Sports Media Silent On Rashard Mendenhall Anti-White Tweet, Calls For Neo-Segregation | Bobby Burack
Few industries purport to have a lower tolerance for racism than the sports media.
The industry created specific jobs -- be it ESPN's at Andscape, USA Today, and NFL Network -- to cover the intersection of sports and race.
Pundits like Robert Griffin III, Jemele Hill and Mike Freeman have jobs specifically to call out racism in sports.
Yet actual examples of racism are scarce. Hence the rise of manufactured scandals, such as the BYU-Duke volleyball scandal, the Bubba Wallace Garage Gate, and the idea that NFL teams still discriminate against black QBs.
But Monday presented the race hustlers with a real story to cover.

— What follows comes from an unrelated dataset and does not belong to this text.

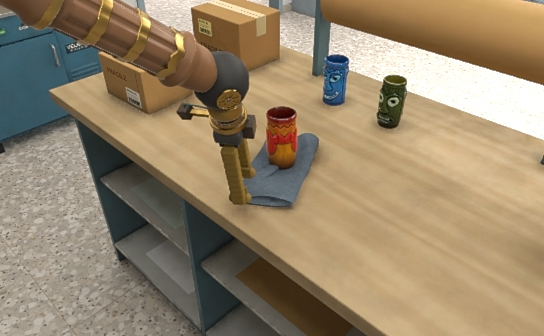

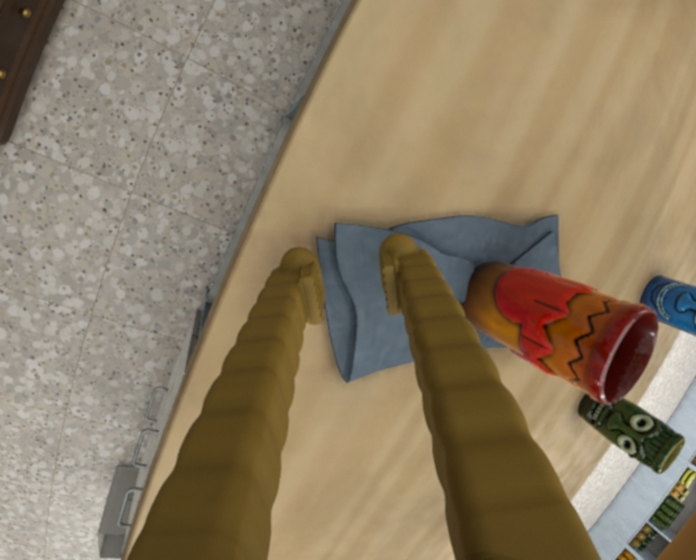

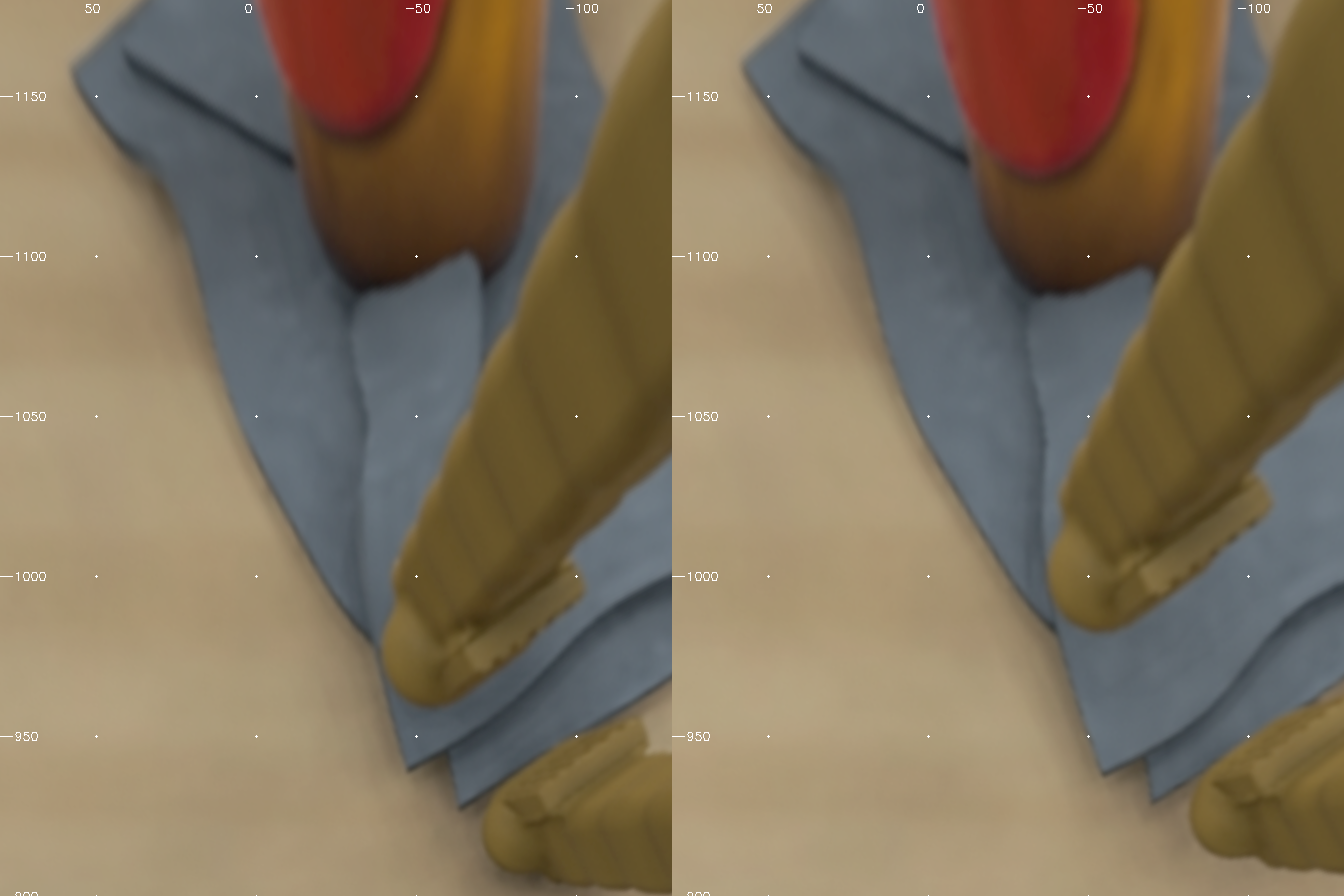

Former NFL running back Rashard Mendenhall posted on X that white people are not good at football, that he wishes whites would stop talking about football, and that the NFL should segregate the Pro Bowl:
Mendenhall's post is ignorant. It promotes neo-segregation on the football field. His post is racist.
However, none of the usual suspects in the sports media denounced his post. Nor have the anti-racist traffic officers condemned the message.

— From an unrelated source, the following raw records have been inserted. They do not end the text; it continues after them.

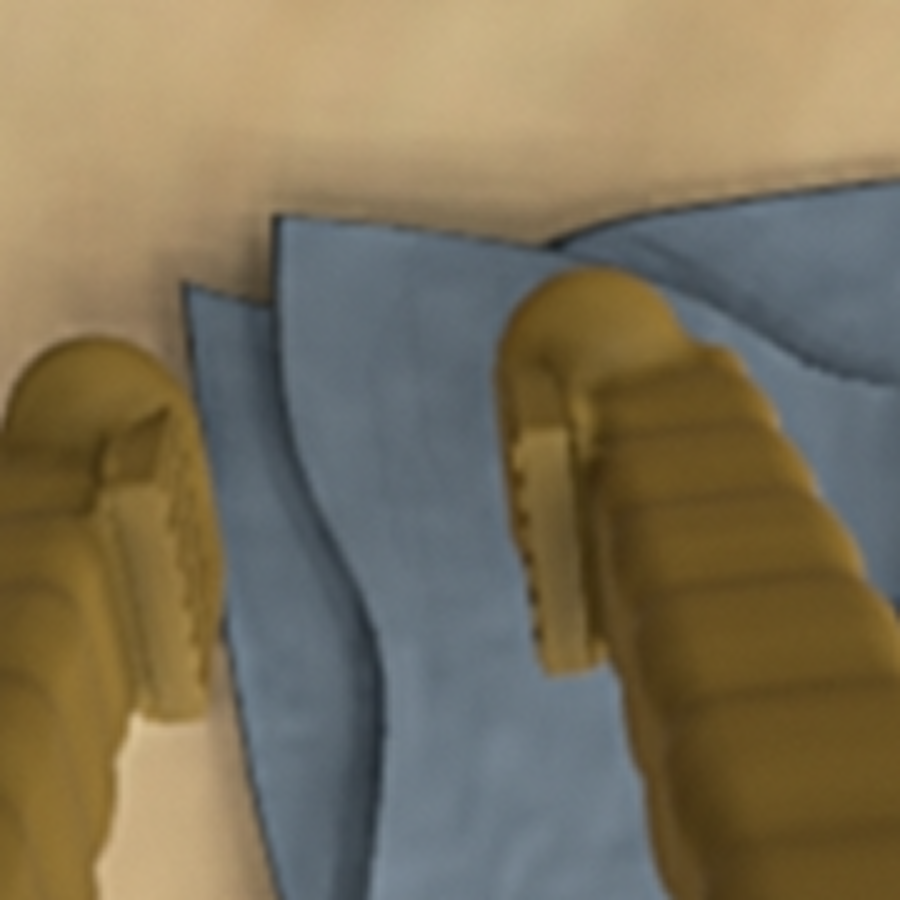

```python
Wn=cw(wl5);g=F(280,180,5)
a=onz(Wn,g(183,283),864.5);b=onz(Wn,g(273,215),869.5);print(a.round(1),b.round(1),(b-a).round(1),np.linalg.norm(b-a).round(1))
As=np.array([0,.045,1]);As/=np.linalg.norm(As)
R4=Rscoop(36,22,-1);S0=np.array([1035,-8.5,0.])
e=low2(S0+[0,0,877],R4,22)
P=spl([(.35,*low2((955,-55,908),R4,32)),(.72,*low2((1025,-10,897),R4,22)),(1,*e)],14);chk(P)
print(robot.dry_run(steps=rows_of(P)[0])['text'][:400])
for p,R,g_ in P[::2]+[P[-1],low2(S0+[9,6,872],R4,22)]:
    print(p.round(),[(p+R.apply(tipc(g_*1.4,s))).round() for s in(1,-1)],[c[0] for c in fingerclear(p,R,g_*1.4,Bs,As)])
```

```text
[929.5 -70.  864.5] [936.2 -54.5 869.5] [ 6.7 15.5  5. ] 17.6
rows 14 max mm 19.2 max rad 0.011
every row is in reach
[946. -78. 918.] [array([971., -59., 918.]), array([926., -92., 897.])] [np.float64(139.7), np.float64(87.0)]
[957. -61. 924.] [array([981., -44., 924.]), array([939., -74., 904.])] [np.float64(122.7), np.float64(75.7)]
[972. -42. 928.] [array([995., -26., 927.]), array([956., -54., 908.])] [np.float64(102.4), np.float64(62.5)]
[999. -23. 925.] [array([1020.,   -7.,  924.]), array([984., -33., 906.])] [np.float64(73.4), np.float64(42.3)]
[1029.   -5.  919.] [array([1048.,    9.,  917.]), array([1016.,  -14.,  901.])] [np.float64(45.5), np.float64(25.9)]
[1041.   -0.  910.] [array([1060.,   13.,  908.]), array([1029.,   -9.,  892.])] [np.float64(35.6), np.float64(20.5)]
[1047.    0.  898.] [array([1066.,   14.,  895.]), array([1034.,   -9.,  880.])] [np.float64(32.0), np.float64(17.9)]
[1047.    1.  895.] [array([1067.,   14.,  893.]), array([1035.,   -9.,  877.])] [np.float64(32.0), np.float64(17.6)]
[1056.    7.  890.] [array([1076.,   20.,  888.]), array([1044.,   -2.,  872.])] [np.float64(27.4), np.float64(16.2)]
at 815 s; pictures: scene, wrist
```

The sports journalists who dug up Josh Allen's old tweets on draft night, simply to frame him as racist and derail his draft stock, are silent.
Deadspin claims to be so exhausted by racism that it falsely accused a little boy of "hating black people and Native Americans" last month. Yet Deadspin has yet to provide any coverage of Mendenhall's obvious disdain toward white people.

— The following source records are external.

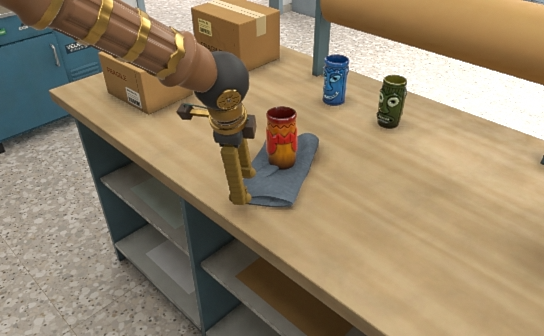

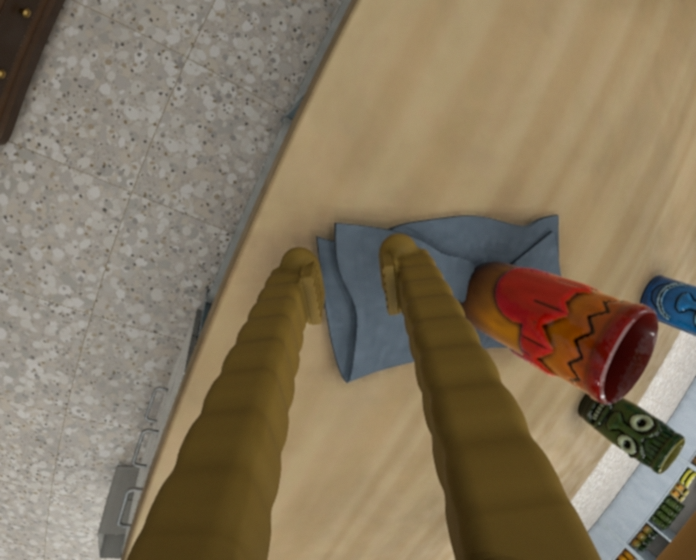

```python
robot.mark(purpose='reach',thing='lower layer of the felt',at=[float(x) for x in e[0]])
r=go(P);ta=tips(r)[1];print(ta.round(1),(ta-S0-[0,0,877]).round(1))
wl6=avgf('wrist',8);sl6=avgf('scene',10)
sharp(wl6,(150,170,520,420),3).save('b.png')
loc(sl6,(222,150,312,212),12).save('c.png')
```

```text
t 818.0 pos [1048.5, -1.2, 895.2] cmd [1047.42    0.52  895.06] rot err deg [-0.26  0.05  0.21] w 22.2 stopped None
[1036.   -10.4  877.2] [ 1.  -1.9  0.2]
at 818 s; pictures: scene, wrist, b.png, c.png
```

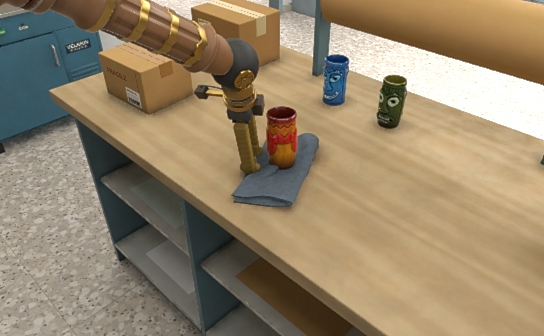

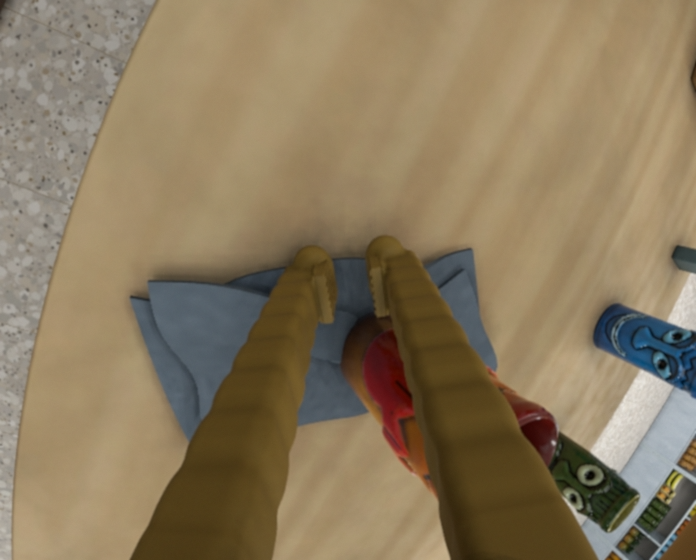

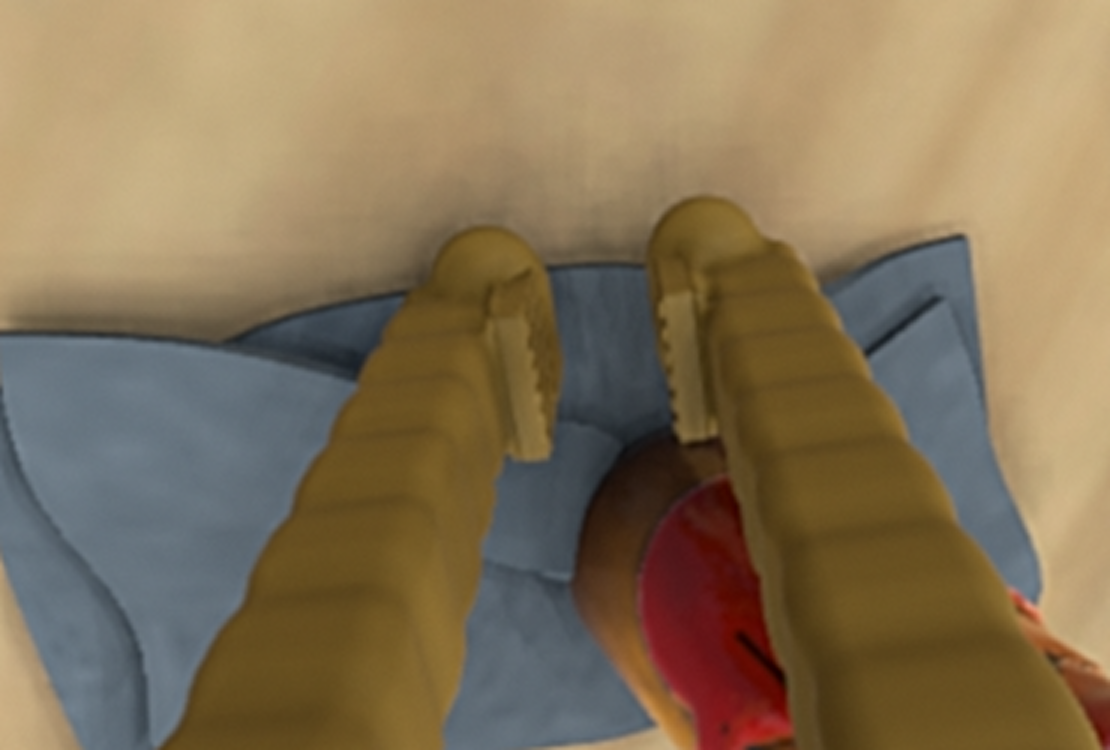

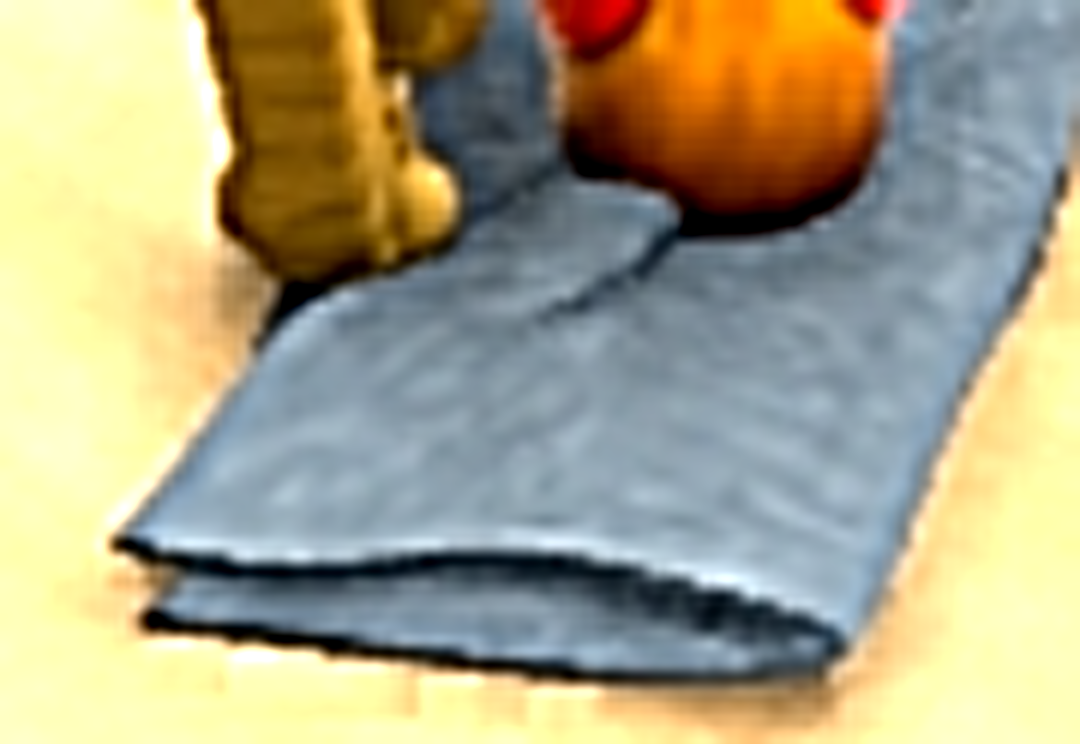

In fact, CBS analyst J.J. Watt and ESPN host Pat McAfee are the only notable media members to comment on Mendenhall's post thus far.
The likes of Stephen A. Smith, Mike Florio and Shannon Sharpe have not.
But neither Watt nor McAfee criticized Mendenhall during their coverage. Instead, they made light of his proposal to separate white players from black players:
We are not knocking those who make jokes about idiocy. We certainly have.
And humorous it is that Mendenhall claims white players cannot ball when he's best known for fumbling the ball in the Super Bowl at the hands of a white player.
However, it's a combination of telling and cringe that the corporate media's only way of covering the story is by making it a joke.
They wouldn't dare hold Mendenhall accountable for an obviously racist tweet.
Mendenhall's comments would also be funnier if his opinion wasn't shared by other athletes. Yet they are.
The idea that white players are inferior has crept back into the mainstream discussion of late.
Last year, ESPN analyst Kendrick Perkins claimed black players in the NBA feel that white players like Nikola Jokic do not possess the skill set to win the MVP award unless white voters grade them a curve.
Perkins not-so-subtly revealed that some black players are territorial about sharing a league with white players.
Former guard Gilbert Arenas was more direct. Last week, he encouraged Draymond Green to "take out" white European players and send them back to Europe because they are coming for "their league."
In different tones, Mendenhall, Perkins, and Arenas each made the same case: white athletes have no place in black spaces, like the NFL and NBA.
Rule of thumb: if you are in support of segregation, you are not the anti-racist. You are the racist.
And the media should hold you accountable for that opinion, even if you are black and spewing racism toward white people.
Skin color doesn't define racism. Actions do. Words do. Unfortunately, the sports media doesn't see it that way.